3. The method according to claim 2, characterized in that The determining at least one custom rule instance corresponding to the digital asset as the target rule instance includes: Extracting one or more asset identifiers from the customized computing event information as target identifiers; one asset identifier corresponds to one digital asset; A custom rule instance corresponding to the target identifier is determined from the rule instance set as a target rule instance.

4. The method according to claim 1, characterized in that: The custom rule instance includes at least one of a WASM rule instance and a Lua rule instance; The WASM rule instance includes a WASM bytecode generated for a first digital asset and an asset identifier corresponding to the first digital asset. The Lua rule instance includes generating a Lua script for the second digital asset and an asset identifier corresponding to the digital asset.
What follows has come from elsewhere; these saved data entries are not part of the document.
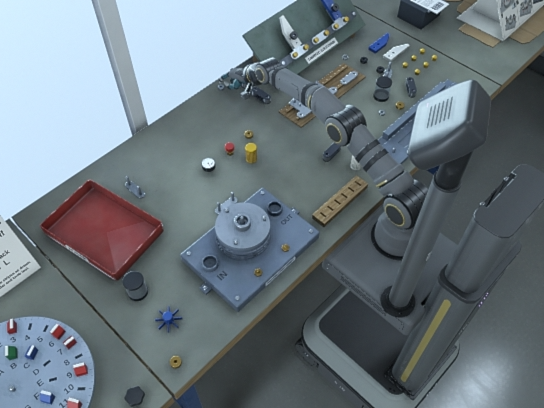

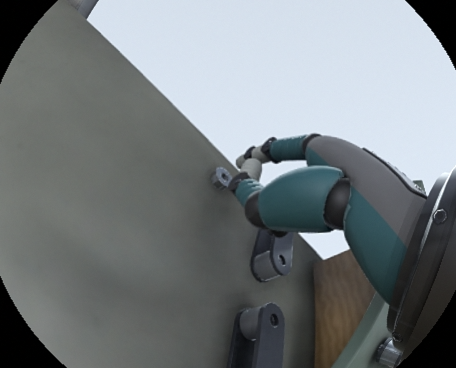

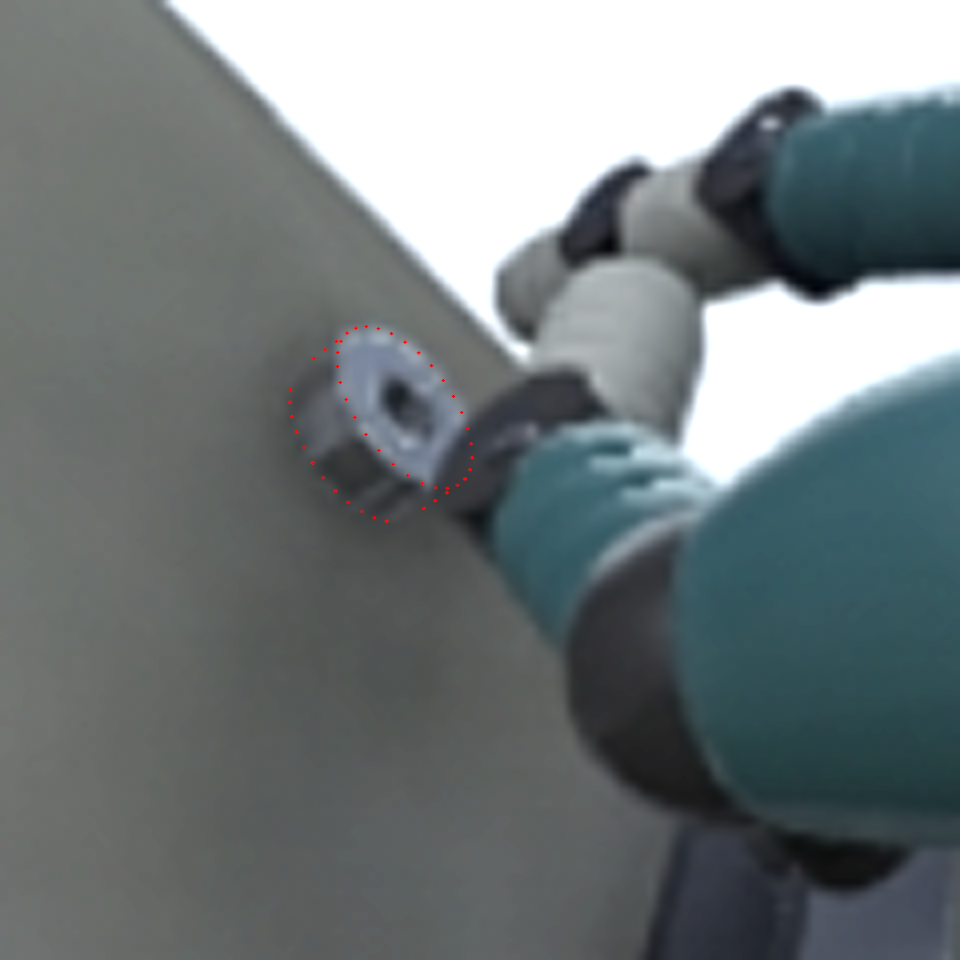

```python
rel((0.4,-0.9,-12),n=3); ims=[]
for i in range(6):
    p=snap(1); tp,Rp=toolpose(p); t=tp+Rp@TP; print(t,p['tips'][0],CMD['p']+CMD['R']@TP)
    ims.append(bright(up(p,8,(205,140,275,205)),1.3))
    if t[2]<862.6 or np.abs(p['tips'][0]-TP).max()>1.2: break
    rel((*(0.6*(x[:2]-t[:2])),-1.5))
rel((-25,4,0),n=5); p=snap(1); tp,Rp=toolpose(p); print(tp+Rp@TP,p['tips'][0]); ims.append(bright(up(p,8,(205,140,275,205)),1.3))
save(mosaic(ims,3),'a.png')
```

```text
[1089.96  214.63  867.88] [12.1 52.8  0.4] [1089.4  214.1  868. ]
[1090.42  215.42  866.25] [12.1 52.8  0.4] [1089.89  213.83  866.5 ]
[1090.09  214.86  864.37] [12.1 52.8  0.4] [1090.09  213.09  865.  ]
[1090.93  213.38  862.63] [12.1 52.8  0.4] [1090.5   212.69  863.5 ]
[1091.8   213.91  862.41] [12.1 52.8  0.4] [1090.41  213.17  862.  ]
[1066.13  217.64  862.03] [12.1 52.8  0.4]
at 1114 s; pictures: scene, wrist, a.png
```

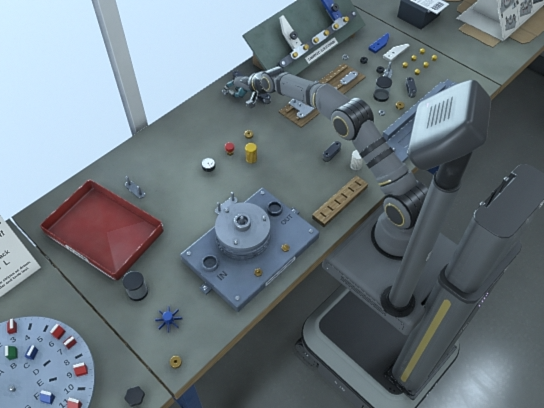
5. The method according to claim 1, characterized in that The generating a computing task according to the data to be processed and the target rule instance includes: Determining privacy protection feature information corresponding to the data to be processed; Determine the target task type according to the privacy feature information; According to the target task type, a computing task is generated based on the data to be processed and the target rule instance.

6. The method according to any one of claims 1 to 5, characterized in that: The performing of the computing task to obtain a computing result includes: If the computing task includes the general rule instance, the native runtime environment is used to execute the computing task and generate a computing result; If the computing task includes the custom rule instance, a virtual machine matching the computing task is used to execute the computing task and generate a computing result.
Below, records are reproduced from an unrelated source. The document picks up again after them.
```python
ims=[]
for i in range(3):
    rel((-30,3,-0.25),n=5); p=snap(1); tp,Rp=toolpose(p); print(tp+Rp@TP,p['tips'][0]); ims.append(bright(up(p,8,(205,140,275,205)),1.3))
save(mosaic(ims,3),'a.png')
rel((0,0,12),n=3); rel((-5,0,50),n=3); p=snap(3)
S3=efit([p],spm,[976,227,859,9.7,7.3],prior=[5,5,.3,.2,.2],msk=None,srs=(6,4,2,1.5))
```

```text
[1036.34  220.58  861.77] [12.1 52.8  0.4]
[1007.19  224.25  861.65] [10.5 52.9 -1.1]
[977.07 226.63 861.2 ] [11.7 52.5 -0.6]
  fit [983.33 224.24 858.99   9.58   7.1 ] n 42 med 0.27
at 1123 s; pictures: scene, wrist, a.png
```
7. The method according to claim 1, characterized in that The method further comprises: Receive a new custom rule instance; Determining meta information corresponding to the new custom rule instance; After registering in a preset blockchain using the meta information, the new custom rule instance is added to the rule instance set.
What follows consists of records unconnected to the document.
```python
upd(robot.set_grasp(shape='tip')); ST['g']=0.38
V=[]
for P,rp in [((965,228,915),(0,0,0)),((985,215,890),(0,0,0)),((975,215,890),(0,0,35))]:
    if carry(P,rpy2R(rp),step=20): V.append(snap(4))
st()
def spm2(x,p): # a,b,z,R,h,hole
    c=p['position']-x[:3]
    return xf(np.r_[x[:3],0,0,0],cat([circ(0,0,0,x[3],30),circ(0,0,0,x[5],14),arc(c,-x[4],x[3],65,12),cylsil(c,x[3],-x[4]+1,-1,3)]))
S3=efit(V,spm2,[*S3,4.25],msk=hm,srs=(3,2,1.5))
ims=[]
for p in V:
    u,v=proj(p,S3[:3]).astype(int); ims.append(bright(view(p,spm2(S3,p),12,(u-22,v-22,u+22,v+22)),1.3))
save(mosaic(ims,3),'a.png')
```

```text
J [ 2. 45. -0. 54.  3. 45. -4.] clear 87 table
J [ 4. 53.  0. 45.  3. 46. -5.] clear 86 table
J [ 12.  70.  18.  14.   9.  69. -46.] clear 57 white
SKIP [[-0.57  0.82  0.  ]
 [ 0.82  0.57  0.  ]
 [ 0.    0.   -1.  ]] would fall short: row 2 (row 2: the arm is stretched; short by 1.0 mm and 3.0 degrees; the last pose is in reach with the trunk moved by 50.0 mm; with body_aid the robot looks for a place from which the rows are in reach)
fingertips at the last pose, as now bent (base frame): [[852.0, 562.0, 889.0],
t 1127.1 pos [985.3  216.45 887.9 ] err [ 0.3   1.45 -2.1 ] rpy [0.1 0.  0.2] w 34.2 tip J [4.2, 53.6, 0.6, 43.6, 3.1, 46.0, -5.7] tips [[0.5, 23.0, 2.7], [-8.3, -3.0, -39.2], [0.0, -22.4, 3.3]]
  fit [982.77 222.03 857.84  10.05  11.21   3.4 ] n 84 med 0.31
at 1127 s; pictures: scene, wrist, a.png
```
8. A digital asset data processing device, characterized in that: include: A data acquisition module, used to acquire the data to be processed corresponding to the digital assets; A target rule instance determination module, used to determine a target rule instance matching the data to be processed from a preset rule instance set; the rule instance set includes a general rule instance and a custom rule instance set for the digital asset; A computing task generation module, used to generate a computing task according to the data to be processed and the target rule instance; The calculation processing module is used to execute the calculation task to obtain the calculation result.

9. An electronic device, characterized in that: The electronic device comprises a processor, a memory, and a computer program stored in the memory and executable on the processor, wherein when the processor executes the computer program, the electronic device implements the method according to any one of claims 1 to 7.

10. A computer program product, characterized in that The invention comprises a computer program, which, when being executed, enables the method according to any one of claims 1 to 7 to be performed.